Click here for sample verses from the version by Vivian Maria Hartley
Title: The Psalter According to the Seventy / that is, the Septuagint / Ecclesiastical Text /
Translated by Vivian Maria Hartley, M.A. /
With contributions from the Priest Lambros Kamperidis, John Hadjinicolaou the Monk Pierre (Vachon) and others.
Date: 2000 / 2009 / 2012, third edition (with corrections).
Publisher: Ottawa, Ontario (Canada): The Archdiocese of Canada / Orthodox Church in America
Contents: The Psalter, ch. 1 to 151. The Biblical Canticles • Concluding Prayers. –
Introduction • The Manner of Reading Sessions • Prayers before beginning to read the Psalter.
Images: Cover, Title page
Location: Collection Bibelarchiv–Birnbaum. Karlsruhe/ Baden. Germany
Comments: Ring–book octavo, XXVIII & 552 pp. Scripture text in single column, set verse–wise, counted by every five. Psalm–superscriptions translated; introductory verses in Greek, Latin, and English. Explanatory notes, cross references and alternate readings in copious footnotes.
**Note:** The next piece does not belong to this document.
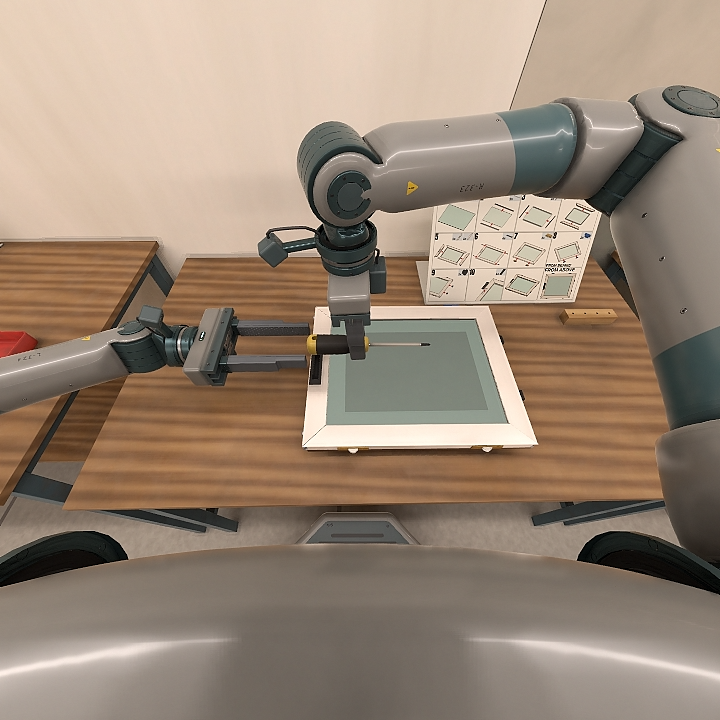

The introduction serves as an encyclopedia to the Psalter in the LXX version; we read:
»This new translation, in its third edition, with corrections, is primarily a pastoral one. It has not made direct reference to Hebrew or Syriac texts of the same textual tradition. This is for others. For this pastoral reason we follow particularly the Greek text of the Ecclesiastical Psalter. One cannot emphasize too strongly that this Septuagint Psalter, although not well–known in the twentieth/ twenty-first century west, represents a legitimate textual tradition of the Holy Scriptures from ancient times, as seen in the “Dead Sea Scrolls“. «
Nine pages of general Introduction are followed by an essay about “Saint Gregory of Nyssa, and the Psalter“ (11 pp), continued by “Words about reading the Psalter“; the liturgical compass includes „“The Manner of Reading the Seasons“, the arrangement of the Psalter into Kathismata (Sessions), “Notes on Scripture Names“ and “Prayers Before Beginning to Read the Psalter“.
After every eighth Psalm (Kathisma) “Trisagion Prayers“ (Trice Holy– Prayer) are added. Nine canticles follow the 151st Psalm:
2 Mōysēs 15:1–9 & 5 Mōysēs 32:1–43 (of Moses); 1 Kingdoms 2:1–10 (Anna); Abbakoum 3:2–19 (Habakuk); Ēsaias 26:9-20 (Isaiah); Jōnas 2:3–10 (Jona); Daniēl 3:26–56 & 57–88 (Three holy children); Luke 1:46–55 (Theotokos) & 68–79 (Zacharias). Following the “End of the Biblical Odes“, nearly 90 pp of prayer- liturgy conclude this book.